Let me talk about a worker from Red Deer who has worked for 37 years and used almost no sick leave during his entire career. Then he became very ill just as the lockout was happening. He was denied benefits, of course, because Canada Post locked him out.

My office has also talked to workers in my own riding. There is a single mom of two children, a 20-year veteran who has worked Canada Post, who needs medication to stay alive and be able to support her family. Like many Canadians, she has a mortgage to pay, but because Canada Post has locked her out, she can no longer afford to pay both. Her family either has to give up their house or give up the life-saving medicine.

It is our duty as parliamentarians on both sides of this House to figure out how to get the mail moving again and how to get people in these kinds of situations back to work so that they can receive the benefits they sorely need.

The other thing I would like to comment on is a big issue, but I am not going to go into it in big detail. It is the pension issue.

There is a real problem here in Canada. The Conservatives need to decide what they are going to do about seniors in Canada. They were resistant to the idea of giving us a CPP system that people can live on.

The NDP suggested basically a doubling of benefits so that people could actually live on CPP. If the government is not going to do that, in the short term it should at least allow a defined benefits program for crown corporations, public service workers and other workers in Canada who need sufficient money in retirement and need the security of knowing that it is coming and they will actually be able to live on it.

What is at stake here is much more than just the way the government has handled this one labour dispute. It is about the precedent set by interfering with the collective bargaining process. The right to organize and the right to collective bargaining was affirmed and reaffirmed by the Supreme Court of Canada, most recently in 2007.

The court ruled that collective bargaining was a right, not a privilege, protected under the Charter of Rights and Freedoms. Collective agreements are central to freedom of association, according to the courts.

The court also said that substantial interference with collective bargaining over essential rights violates Canadians' freedom of association. In 2007 the court found that the charter gives the same protection for collective bargaining as is contained in the international labour conventions that Canada has ratified internationally.

In interfering with free collective bargaining and imposing its ideology, the government is dangerously close to violating fundamental freedoms that generations of Canadians have fought hard for.

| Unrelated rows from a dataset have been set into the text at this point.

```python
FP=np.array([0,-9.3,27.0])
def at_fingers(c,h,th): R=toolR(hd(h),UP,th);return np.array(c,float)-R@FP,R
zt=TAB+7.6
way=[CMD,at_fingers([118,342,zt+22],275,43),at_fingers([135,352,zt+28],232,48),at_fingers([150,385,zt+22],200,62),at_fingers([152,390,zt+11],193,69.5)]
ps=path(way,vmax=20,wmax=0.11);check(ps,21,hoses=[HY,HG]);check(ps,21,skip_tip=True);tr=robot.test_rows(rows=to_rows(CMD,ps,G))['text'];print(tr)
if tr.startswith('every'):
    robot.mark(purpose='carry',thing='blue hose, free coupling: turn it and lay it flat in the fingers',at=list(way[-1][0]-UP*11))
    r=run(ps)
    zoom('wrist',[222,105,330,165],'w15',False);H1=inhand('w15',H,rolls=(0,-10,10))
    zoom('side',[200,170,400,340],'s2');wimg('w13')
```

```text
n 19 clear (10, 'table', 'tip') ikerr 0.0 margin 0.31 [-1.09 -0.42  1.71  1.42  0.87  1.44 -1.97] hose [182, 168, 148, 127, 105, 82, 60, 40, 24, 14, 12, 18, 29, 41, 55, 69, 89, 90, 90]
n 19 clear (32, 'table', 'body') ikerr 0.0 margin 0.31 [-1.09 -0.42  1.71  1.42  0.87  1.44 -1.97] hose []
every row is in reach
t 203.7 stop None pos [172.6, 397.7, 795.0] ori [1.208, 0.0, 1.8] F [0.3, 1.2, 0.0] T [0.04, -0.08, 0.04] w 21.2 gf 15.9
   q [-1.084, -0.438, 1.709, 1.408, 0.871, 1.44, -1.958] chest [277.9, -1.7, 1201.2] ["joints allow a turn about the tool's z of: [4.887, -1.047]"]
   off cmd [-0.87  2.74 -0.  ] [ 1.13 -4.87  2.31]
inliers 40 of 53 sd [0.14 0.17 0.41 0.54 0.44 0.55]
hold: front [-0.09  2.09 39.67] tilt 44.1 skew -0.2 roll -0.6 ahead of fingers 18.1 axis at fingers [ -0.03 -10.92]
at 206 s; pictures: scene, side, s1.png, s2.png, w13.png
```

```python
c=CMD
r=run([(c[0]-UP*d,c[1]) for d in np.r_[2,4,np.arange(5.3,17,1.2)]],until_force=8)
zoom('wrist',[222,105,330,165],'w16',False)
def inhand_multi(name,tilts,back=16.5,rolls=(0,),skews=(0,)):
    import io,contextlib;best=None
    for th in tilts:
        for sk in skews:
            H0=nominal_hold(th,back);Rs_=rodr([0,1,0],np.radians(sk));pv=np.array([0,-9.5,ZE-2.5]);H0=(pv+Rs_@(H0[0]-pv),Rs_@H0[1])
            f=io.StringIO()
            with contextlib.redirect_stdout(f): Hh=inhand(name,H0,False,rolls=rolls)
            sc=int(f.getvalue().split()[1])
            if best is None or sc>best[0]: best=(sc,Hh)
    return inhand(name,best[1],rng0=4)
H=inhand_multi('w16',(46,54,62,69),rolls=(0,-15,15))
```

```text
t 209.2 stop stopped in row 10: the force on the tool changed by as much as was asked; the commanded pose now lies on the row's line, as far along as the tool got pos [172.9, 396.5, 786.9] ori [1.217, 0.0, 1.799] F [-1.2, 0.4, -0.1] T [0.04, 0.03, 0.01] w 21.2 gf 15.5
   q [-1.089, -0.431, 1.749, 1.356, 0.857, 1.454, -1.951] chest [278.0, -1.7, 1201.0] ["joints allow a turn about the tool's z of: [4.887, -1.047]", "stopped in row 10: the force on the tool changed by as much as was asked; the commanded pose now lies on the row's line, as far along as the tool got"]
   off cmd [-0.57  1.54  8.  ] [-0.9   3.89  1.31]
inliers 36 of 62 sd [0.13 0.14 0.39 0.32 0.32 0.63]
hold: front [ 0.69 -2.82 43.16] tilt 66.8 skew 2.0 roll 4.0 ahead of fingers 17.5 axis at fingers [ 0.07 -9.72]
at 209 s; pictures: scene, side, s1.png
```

Restoring Mail Delivery for Canadians Act June 24th, 2011

Madam Speaker, as I said before, we have a growing problem in this country as we emulate the United States Republican model. We have growing gaps in income. We have a loss of the middle class. We have people who are the working poor.

I urge all members opposite to read The Spirit Level: Why More Equal Societies Almost Always Do Better, by Wilkinson and Pickett, to read real hard science on why the Scandinavian countries are way ahead of us in terms of happy, healthy societies that benefit all people and have a reasonable balance between big business, small business, and workers.

Restoring Mail Delivery for Canadians Act June 24th, 2011

Madam Speaker, we have serious problems in Thunder Bay—Superior North in many of our rural areas. My riding is 100,000 square kilometres. There are 31 communities and nine first nations communities. The communities are not getting mail delivery every day. There has been a backlog due to cutbacks of staff and the use of part-time supplementary workers when needed. Small mom and pop operations that service the communities have been regularly closing, and they are being replaced by more affluent service centres, often operating out of one of our Shoppers Drug Marts at less convenient locations that are not close to those people.

It has been very clear for a long time that service is going down. It is time for the government to not only settle this labour dispute but to go about making the investments and making the commitments to make sure that rural delivery is enhanced and restored.